Dice Elias: “Es una aceptación íntima, asumida colectivamente, de los límites de la devastación”. Según su tesis, esto es una pieza central del Estado moderno. El rechazo a la violencia y el desplazamiento de la fuerza a las instituciones para la resolución del conflicto son, desde su punto de vista, claves para la civilización. La constitución del parlamento sería la muestra máxima, en la historia inglesa, de este proceso. Es al parlamento a donde se desplaza la pugna entre los grupos que habían luchado violentamente y donde ésta alcanza su representación normada y simbólica. Los grupos concluyen que esa pugna verbal es preferible a las interminables revueltas violentas. La sustitución en el poder de un grupo por el otro, a través de la conspiración, había dejado muerte, cansancio y desconfianza crónica, solo restituible a través de instituciones que todas las partes reconocieran como legítimas y a cuyas normas se sometieran.

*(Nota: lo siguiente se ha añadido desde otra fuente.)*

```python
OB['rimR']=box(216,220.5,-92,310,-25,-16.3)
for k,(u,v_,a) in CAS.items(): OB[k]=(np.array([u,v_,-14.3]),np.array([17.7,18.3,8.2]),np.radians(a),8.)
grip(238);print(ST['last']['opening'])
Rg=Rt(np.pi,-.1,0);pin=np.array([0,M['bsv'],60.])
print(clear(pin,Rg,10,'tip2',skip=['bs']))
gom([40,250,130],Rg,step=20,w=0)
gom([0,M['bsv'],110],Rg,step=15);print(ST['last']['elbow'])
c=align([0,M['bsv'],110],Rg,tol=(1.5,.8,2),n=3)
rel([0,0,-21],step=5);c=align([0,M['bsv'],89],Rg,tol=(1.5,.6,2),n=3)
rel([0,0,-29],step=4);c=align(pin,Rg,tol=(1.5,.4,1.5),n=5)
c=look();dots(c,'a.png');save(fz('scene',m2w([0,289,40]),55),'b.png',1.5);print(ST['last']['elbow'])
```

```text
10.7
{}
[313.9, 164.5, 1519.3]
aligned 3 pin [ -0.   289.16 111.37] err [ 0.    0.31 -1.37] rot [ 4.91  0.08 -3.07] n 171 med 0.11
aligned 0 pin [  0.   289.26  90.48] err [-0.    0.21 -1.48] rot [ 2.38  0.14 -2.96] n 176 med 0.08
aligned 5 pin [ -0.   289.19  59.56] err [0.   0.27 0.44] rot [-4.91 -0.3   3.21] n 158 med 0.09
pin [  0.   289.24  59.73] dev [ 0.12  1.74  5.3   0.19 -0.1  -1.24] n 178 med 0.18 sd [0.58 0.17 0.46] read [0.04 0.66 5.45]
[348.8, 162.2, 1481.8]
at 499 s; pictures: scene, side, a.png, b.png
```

Además sostiene, que el proceso social permea en nuestras maneras individuales de ser, se internaliza. El marco social de la civilización moderna contribuye a constituir personalidades que rechazan la violencia y buscan su sublimación; y, en sentido contrario, estas personalidades empujan el proceso social en esa dirección. El autor propone una “sociología de las emociones”.
En esto pensaba ante las elecciones de la Asamblea Nacional. Es difícil escoger cuál de las instituciones ha sido más degradada durante estos años de chavismo. Pero la Asamblea Nacional merece un lugar destacado en esa lista infame. La instalación de la asamblea vigente a coñazos, las continuas leyes habilitantes y la paupérrima producción demuestran su actual debilidad. Eso y la gravedad de la violencia que arropa al país tanto por la cantidad, como por lo grotesco de los crímenes, invitarían a concluir que somos un país poco civilizado.

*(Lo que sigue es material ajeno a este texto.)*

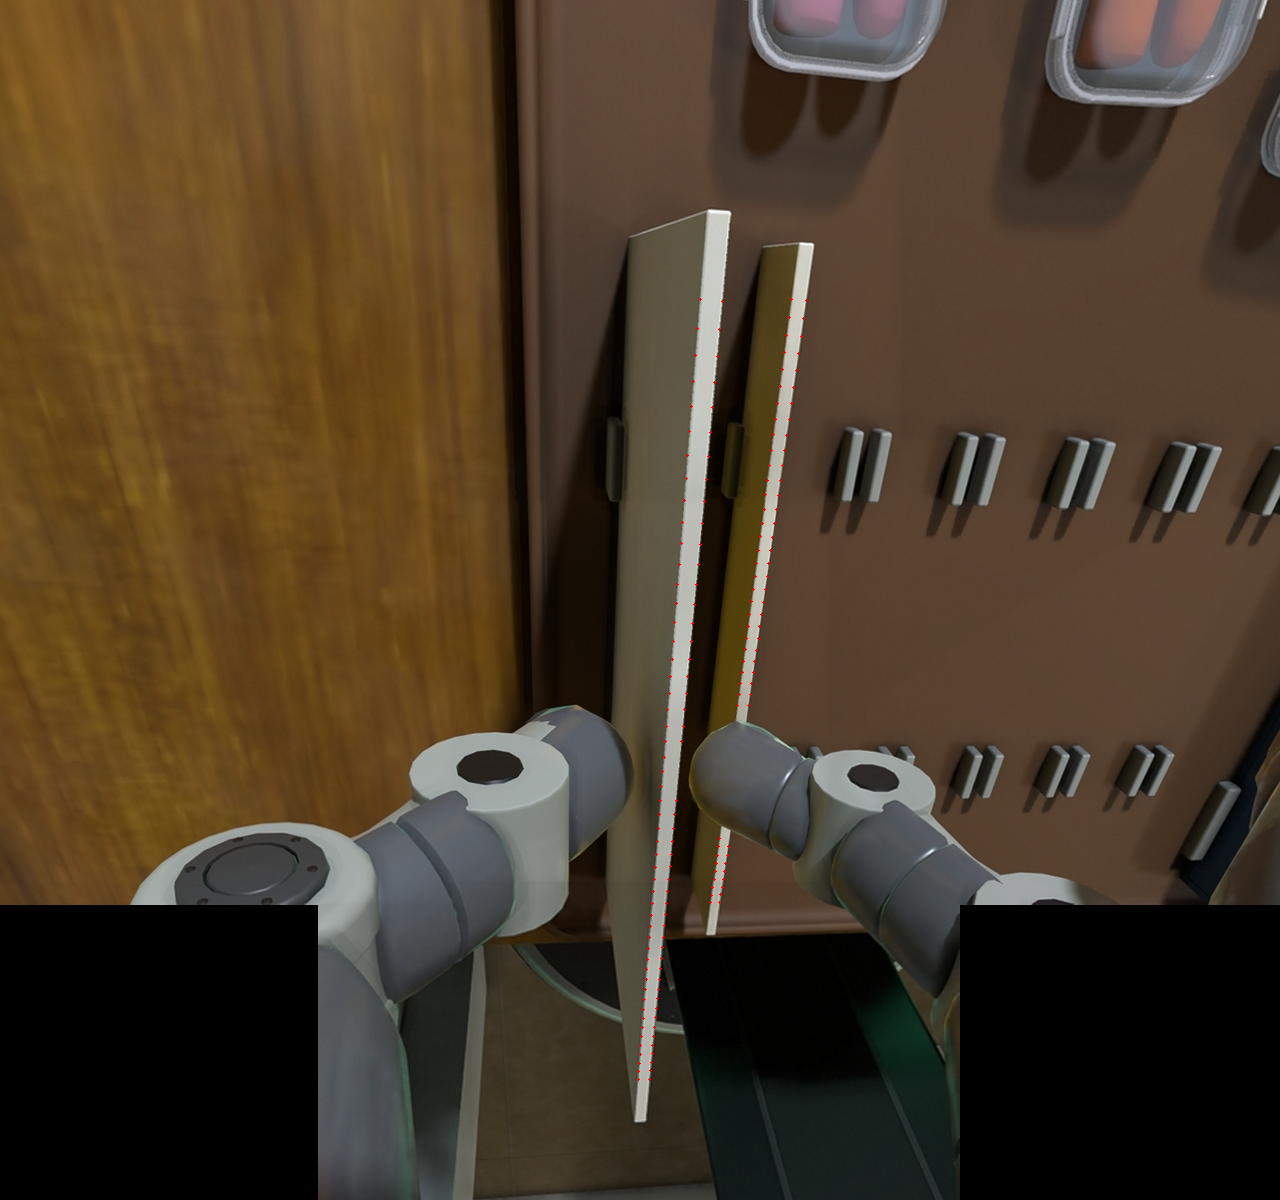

Pero ese último retrato sería una afirmación poco elisiana, tendiente a cosificar un proceso que es fluido y dinámico. Las fuerzas sociales están siempre en movimiento. Las que apuestan a una representación plural, intensa, que rescate la fuerza de la Asamblea Nacional, como foro para discutir el futuro del país, están vivas.
Somos un país atrasado en muchos sentidos. Nuestra internalización de los valores democráticos es precaria. Pero si le creemos a las encuestas, el país sigue considerando a las elecciones como un valor supremo. A pesar de la falta de credibilidad en el Consejo Nacional Electoral, a pesar de lo maltrecha que está nuestra democracia, la gente sigue apostando al voto.
Y eso es algo.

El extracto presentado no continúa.